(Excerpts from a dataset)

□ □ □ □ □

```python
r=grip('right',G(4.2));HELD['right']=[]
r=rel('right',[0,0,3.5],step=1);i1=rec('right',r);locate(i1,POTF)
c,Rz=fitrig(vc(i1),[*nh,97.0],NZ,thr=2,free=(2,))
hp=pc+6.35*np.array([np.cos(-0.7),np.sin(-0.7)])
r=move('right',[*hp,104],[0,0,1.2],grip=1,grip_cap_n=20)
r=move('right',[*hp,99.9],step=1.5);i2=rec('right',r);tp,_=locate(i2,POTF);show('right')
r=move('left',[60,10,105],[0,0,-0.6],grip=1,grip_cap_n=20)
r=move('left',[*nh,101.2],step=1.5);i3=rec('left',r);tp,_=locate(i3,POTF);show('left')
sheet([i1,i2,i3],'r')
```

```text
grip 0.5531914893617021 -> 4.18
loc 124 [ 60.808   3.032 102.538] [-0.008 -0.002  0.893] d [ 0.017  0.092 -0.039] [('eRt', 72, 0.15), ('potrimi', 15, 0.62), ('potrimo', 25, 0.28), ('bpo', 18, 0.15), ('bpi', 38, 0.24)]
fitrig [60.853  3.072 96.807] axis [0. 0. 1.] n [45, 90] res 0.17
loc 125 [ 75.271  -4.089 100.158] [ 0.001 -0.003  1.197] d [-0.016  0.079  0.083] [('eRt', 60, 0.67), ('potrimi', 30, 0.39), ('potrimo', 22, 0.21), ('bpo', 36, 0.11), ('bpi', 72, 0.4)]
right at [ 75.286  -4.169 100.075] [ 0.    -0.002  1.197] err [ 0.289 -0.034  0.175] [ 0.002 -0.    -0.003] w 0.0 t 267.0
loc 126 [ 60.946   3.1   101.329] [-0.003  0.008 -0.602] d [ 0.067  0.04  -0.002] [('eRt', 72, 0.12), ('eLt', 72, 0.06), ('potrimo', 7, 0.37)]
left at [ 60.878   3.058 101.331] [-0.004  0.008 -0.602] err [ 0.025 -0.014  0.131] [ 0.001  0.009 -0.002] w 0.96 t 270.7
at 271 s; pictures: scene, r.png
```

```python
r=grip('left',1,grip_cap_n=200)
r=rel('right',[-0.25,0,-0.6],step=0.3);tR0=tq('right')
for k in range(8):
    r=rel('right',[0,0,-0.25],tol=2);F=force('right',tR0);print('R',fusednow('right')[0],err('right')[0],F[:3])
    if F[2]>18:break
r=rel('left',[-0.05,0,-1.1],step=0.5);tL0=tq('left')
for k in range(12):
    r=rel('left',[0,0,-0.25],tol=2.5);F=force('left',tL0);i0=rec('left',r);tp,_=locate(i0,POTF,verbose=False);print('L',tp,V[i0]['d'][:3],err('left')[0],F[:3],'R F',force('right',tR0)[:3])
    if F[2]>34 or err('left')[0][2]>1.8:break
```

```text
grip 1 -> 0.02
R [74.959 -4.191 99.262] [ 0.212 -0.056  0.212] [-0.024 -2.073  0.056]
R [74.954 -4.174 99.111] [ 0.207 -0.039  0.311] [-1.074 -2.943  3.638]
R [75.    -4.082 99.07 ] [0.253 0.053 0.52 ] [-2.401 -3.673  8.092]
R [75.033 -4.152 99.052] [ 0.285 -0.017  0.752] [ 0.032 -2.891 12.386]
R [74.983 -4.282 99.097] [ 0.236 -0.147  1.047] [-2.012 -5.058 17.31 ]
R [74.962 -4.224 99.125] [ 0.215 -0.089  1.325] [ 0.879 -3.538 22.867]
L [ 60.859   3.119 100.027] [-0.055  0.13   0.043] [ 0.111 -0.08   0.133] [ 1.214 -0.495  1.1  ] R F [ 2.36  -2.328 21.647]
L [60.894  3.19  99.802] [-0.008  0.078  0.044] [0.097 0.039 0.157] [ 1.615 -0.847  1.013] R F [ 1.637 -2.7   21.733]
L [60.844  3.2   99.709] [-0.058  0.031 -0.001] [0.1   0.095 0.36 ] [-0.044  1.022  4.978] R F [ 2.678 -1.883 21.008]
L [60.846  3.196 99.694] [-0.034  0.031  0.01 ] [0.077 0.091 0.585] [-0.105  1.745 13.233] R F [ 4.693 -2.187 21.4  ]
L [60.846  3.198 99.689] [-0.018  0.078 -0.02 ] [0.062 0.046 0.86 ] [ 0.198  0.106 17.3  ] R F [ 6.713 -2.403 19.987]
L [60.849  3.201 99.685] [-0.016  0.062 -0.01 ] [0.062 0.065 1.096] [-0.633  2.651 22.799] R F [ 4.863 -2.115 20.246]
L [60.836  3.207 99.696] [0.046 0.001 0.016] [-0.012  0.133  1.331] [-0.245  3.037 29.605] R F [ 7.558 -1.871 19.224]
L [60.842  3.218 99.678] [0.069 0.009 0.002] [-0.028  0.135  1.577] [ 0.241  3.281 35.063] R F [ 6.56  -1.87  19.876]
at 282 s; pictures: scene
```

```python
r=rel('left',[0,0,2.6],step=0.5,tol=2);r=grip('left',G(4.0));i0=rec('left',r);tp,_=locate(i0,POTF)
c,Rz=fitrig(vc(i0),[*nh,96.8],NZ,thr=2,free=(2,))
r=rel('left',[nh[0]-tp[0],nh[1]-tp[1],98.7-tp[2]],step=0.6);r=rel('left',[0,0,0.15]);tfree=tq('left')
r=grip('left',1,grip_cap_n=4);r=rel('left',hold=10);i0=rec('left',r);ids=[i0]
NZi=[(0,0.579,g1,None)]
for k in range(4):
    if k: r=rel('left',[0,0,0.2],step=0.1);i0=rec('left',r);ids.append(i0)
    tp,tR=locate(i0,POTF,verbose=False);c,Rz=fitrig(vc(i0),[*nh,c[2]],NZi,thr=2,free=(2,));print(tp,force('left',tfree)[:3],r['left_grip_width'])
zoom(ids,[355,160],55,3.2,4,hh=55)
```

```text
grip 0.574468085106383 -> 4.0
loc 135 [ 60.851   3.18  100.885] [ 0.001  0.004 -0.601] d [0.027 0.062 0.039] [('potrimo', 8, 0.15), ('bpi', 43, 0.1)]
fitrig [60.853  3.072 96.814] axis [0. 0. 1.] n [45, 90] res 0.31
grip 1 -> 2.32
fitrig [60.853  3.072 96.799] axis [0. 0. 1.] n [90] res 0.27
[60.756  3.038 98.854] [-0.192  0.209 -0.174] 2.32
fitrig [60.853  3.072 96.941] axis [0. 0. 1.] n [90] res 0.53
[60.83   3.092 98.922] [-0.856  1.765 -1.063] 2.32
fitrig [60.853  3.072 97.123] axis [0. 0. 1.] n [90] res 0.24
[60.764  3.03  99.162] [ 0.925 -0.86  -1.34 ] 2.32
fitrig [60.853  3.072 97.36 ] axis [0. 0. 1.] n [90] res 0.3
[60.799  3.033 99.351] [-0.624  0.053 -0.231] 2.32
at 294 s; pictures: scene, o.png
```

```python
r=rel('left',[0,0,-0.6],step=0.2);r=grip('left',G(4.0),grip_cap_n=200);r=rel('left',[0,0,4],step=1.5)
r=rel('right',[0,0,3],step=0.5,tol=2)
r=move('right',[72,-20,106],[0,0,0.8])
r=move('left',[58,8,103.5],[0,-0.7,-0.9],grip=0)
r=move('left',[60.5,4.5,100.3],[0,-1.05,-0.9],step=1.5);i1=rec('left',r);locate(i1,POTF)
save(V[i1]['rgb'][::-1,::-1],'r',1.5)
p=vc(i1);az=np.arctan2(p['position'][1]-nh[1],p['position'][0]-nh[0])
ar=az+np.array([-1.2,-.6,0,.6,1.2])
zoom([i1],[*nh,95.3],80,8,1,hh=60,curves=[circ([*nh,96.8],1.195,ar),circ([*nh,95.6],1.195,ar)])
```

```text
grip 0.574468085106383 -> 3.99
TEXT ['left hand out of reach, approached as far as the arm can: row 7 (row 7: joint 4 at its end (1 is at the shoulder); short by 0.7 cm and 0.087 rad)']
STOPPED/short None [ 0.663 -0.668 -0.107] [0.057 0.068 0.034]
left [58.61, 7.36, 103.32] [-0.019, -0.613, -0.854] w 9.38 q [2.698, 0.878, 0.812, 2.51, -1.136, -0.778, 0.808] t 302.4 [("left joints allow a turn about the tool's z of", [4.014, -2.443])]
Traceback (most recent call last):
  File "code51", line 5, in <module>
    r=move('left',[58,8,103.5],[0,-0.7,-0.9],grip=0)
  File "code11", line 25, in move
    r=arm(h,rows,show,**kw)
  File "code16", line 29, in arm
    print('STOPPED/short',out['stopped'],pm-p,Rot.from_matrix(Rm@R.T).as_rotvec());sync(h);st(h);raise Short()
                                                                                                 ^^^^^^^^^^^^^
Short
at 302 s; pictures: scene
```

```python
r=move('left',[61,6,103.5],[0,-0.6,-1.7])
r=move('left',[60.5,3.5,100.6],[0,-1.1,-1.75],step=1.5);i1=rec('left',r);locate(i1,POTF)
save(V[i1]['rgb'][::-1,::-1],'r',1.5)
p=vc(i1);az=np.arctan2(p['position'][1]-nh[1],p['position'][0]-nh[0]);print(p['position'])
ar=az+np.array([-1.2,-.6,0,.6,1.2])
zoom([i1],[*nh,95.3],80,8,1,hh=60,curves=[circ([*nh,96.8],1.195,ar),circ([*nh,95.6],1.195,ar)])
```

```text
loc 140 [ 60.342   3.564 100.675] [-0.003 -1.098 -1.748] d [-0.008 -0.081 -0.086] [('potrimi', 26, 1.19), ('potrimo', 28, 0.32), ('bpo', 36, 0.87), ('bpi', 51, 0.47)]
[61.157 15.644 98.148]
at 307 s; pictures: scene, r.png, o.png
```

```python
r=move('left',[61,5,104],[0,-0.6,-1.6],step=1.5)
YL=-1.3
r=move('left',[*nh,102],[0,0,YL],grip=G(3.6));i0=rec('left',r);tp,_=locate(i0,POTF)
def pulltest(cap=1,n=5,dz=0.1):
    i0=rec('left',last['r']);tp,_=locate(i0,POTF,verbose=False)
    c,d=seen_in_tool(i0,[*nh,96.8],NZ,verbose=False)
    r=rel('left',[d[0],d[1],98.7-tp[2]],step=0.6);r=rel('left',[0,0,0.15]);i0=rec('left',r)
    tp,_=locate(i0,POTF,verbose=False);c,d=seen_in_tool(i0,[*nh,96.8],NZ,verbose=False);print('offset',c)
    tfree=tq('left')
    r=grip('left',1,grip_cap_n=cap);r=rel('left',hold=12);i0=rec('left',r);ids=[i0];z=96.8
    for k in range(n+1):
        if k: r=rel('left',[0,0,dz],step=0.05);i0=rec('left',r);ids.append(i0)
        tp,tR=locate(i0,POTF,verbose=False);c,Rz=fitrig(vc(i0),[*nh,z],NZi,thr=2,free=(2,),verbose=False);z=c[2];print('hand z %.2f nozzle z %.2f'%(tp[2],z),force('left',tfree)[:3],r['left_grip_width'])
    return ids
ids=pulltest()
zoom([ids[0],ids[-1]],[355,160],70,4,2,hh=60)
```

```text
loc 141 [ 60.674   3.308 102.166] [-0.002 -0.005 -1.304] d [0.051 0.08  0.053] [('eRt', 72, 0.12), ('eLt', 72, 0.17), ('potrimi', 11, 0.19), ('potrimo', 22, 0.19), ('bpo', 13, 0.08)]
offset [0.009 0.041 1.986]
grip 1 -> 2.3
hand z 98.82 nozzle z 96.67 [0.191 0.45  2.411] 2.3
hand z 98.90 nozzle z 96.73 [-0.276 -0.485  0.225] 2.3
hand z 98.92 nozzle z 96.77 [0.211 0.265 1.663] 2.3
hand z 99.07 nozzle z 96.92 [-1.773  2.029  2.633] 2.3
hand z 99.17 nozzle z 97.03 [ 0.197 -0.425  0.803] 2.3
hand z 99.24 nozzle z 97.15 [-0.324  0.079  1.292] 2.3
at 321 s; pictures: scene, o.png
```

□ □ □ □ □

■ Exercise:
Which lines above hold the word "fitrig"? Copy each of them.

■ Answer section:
c,Rz=fitrig(vc(i1),[*nh,97.0],NZ,thr=2,free=(2,))
fitrig [60.853  3.072 96.807] axis [0. 0. 1.] n [45, 90] res 0.17
c,Rz=fitrig(vc(i0),[*nh,96.8],NZ,thr=2,free=(2,))
    tp,tR=locate(i0,POTF,verbose=False);c,Rz=fitrig(vc(i0),[*nh,c[2]],NZi,thr=2,free=(2,));print(tp,force('left',tfree)[:3],r['left_grip_width'])
fitrig [60.853  3.072 96.814] axis [0. 0. 1.] n [45, 90] res 0.31
fitrig [60.853  3.072 96.799] axis [0. 0. 1.] n [90] res 0.27
fitrig [60.853  3.072 96.941] axis [0. 0. 1.] n [90] res 0.53
fitrig [60.853  3.072 97.123] axis [0. 0. 1.] n [90] res 0.24
fitrig [60.853  3.072 97.36 ] axis [0. 0. 1.] n [90] res 0.3
        tp,tR=locate(i0,POTF,verbose=False);c,Rz=fitrig(vc(i0),[*nh,z],NZi,thr=2,free=(2,),verbose=False);z=c[2];print('hand z %.2f nozzle z %.2f'%(tp[2],z),force('left',tfree)[:3],r['left_grip_width'])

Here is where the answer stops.